This kid didn't need explosions to sell hot dogs. |
I love football season, a fact that is no secret to anyone who knows me. But along with football season comes a football frustration: the cover-your-eyes, hide-the-children commercials we must endure when our favorite team plays. Read my latest column on the newspaper's website, click here for the printable version, or just keep right on reading...
We’re a sports family, and football is king of the family’s sports universe. Now that the NFL season has started, my kids’ eyes and ears runneth over their weekly quota of physical violence, alcohol, vulgarity and sex.
But the violence isn’t from linebackers who flatten running backs, the vulgarity isn’t from inebriated football fans, and the sex isn’t from scantily-clad cheerleaders.
It’s the commercials.
Children are responsible for a sizable portion of the NFL’s profits. Look at all the kids wearing jerseys and hats on local playgrounds. Network cameras find plenty of cute kids sitting in $100 seats drinking $6.00 sodas.
So why does the NFL allow its advertisers to bombard its youngest fans with images that make their parents cringe? A football game might feature touchdown after touchdown, but even a 45 to 38 shootout isn’t as offensive as many of the commercials.
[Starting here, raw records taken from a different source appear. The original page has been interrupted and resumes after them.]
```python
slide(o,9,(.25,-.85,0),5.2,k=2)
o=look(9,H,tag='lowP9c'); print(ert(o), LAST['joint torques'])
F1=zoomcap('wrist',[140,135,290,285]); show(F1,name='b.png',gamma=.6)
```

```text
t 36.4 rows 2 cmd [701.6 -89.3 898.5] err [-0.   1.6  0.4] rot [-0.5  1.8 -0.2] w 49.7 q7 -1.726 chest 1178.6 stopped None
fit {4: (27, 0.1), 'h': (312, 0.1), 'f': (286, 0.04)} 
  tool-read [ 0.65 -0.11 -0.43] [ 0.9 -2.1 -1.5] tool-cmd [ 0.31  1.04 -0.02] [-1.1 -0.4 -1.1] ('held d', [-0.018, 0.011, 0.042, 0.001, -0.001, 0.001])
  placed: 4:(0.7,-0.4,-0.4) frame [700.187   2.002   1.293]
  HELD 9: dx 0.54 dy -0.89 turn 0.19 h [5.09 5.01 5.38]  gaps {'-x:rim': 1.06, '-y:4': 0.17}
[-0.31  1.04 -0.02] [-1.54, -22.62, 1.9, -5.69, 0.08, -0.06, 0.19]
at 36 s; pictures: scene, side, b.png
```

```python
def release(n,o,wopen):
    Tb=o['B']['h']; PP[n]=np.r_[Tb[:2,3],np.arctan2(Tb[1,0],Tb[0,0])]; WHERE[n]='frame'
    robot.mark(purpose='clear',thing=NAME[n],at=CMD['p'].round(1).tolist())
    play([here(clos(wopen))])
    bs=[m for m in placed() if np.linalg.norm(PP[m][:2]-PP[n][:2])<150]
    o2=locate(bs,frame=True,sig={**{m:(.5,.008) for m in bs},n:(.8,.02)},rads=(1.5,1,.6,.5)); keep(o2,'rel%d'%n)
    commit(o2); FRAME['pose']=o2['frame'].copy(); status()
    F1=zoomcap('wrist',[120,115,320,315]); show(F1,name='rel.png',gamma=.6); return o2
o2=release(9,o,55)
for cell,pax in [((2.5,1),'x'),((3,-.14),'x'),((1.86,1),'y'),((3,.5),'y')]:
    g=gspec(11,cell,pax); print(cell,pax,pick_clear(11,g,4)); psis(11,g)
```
I thought maybe I was just being hypersensitive due to the 8- and 11-year-old eyes sharing my couch, so I conducted a completely unscientific experiment. I kept tally marks on a sheet of notebook paper during an NFL game and counted all the violence, alcohol, general rudeness, and sexual content in the commercials.
There were five gunshots, although perhaps machine guns should count more than one. There were 11 physical attacks and three fiery explosions, each of which included flying bodies.
I counted only one dead body, however, considering the way explosions work, some of those flying bodies may have qualified.
There were 10 kisses, some romantic, some mere pecks, some included with the four shots of people in bed together, and several combined with the 10 shots of people naked, nearly naked, or getting naked.
I counted only three insults. Then again, I didn’t count political ads.
Nobody’s surprised at the five beer commercials.
Promotional spots for TV shows are by far the worst, seemingly pulling out the five most squirm-worthy moments from an upcoming episode and packing them into 15 seconds.
Did I mention I only kept track for one quarter of the game? Fifteen minutes on the game clock, forty-five minutes real time.
I don’t want to brag, but like most men, I can run a remote like a teenager texts. Used to annoy my wife, let me tell you. Now my clicking thumb is the Sunday afternoon MVP, taking us from one football game to another whenever the on field action breaks for a TV timeout.
With all the commercials, some sixty-minute football games are approaching four hours. And if commercials have taught us anything, we know how important it is to seek immediate medical attention when certain things last longer than four hours.
Monday morning during breakfast the girl said something mischievous, and I jokingly shook my fork at her, a four-pronged, stainless steel law finger. “Geez, Dad,” she said. “Watching all those violent commercials must have had an effect on you.”
“Maybe,” I said, “but if commercials made me a violent fork shaker, how come nobody’s running around the house without any clothes on?”
Without hesitation, my wife added, “Don’t look at me.”
See? Another MVP vote for the remote control clicking thumb.
The worst are the negative political ads. And the ads for "adult" medications....
ReplyDeleteAt least there's only eight days until this round of political ads is over. Then we can cycle through the same beer and movie ads, TV promos, and ads for medications that may cause a "sudden decrease or loss of vision or hearing."
ReplyDeleteBut on the bright side, at least we get that E-Trade kid. He's hilarious.